On the Impact of Floating Car Data and Data Fusion on the Prediction of the Traffic Density, Flow and Speed Using an Error Recurrent Convolutional Neural Network

• Main Authors: Jesus Mena-Oreja, Javier Gozalvez
• Format: Article
• Language: English
• Published: IEEE 2021-01-01
• Series: IEEE Access
• Subjects: Traffic prediction; floating car data; connected vehicle; induction loops; data fusion; neural networks
• Online Access: https://ieeexplore.ieee.org/document/9548099/

Traffic prediction helps mitigate the impact of traffic congestion. The accuracy of traffic predictions depends on the availability of the data used for the prediction as well as the prediction model. Data from fixed traffic detectors is only available at certain locations. On the other hand, connected vehicles can provide Floating Car Data (FCD) at any location and time. However, FCD may not be available at all vehicles, and this can impact predictions since the FCD may not reflect the state of all traffic. This impact is larger when predicting traffic density or flow, and existing studies generally use FCD to predict traffic speed or travel time only. This study proposes a traffic prediction model that can accurately predict the three fundamental traffic variables (traffic density, flow, and speed) using FCD and an error recurrent convolutional neural network that takes as input the three variables. These are estimated using FCD and data from induction loops.

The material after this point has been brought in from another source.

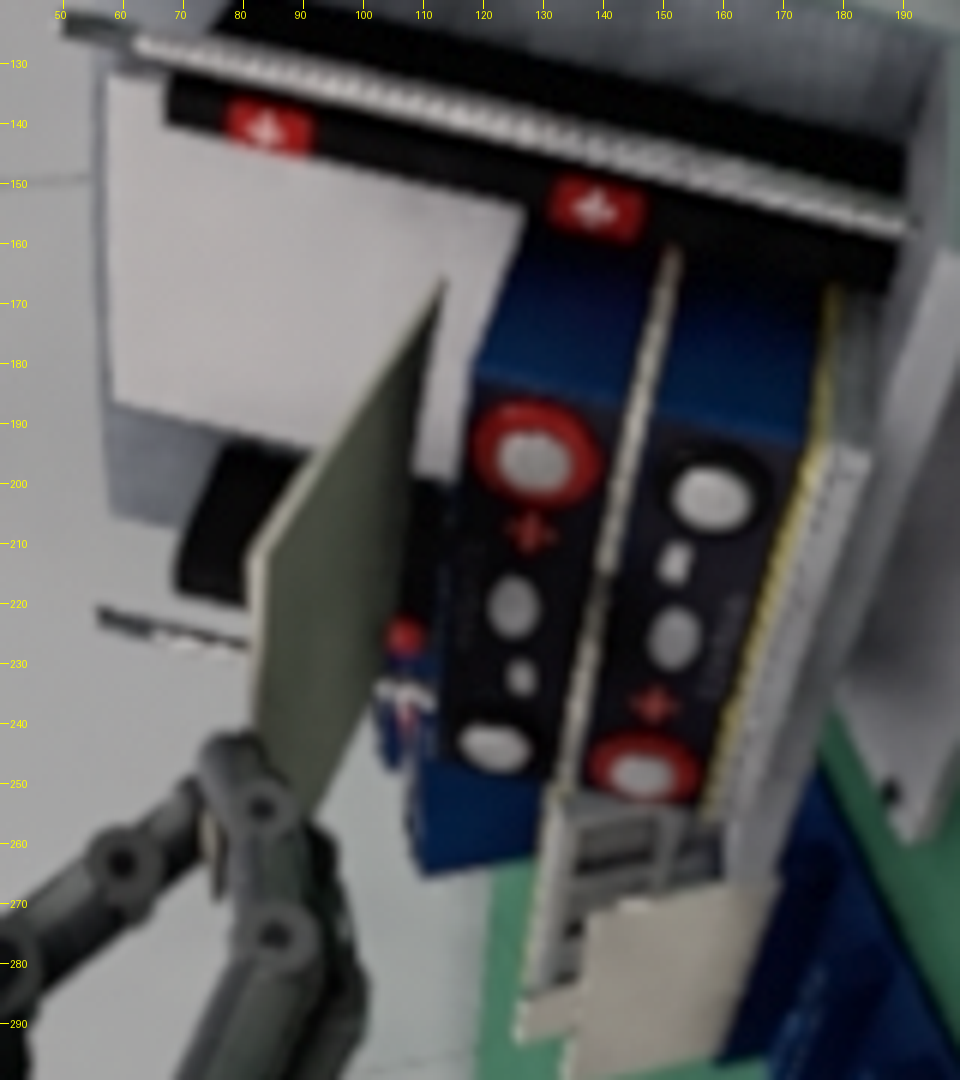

These estimates depend on the penetration rate of FCD, so we propose a method to locally and dynamically estimate this penetration rate. This method improves the estimation of the traffic variables, and hence their prediction. The proposed model is used to analyze the impact of the FCD penetration rate on the prediction of the traffic variables. We show how our proposal reduces the amount of FCD needed to improve the prediction obtained with data from traffic detectors. We show that our proposal only requires FCD from 4% of the vehicles to improve the prediction accuracy achieved with traffic detectors. Augmenting this percentage increases the accuracy of our model for the three traffic variables. However, we also show that our prediction model reduces the FCD sample size (or FCD penetration rate) needed to achieve prediction accuracy levels close to that obtained if all vehicles provided FCD.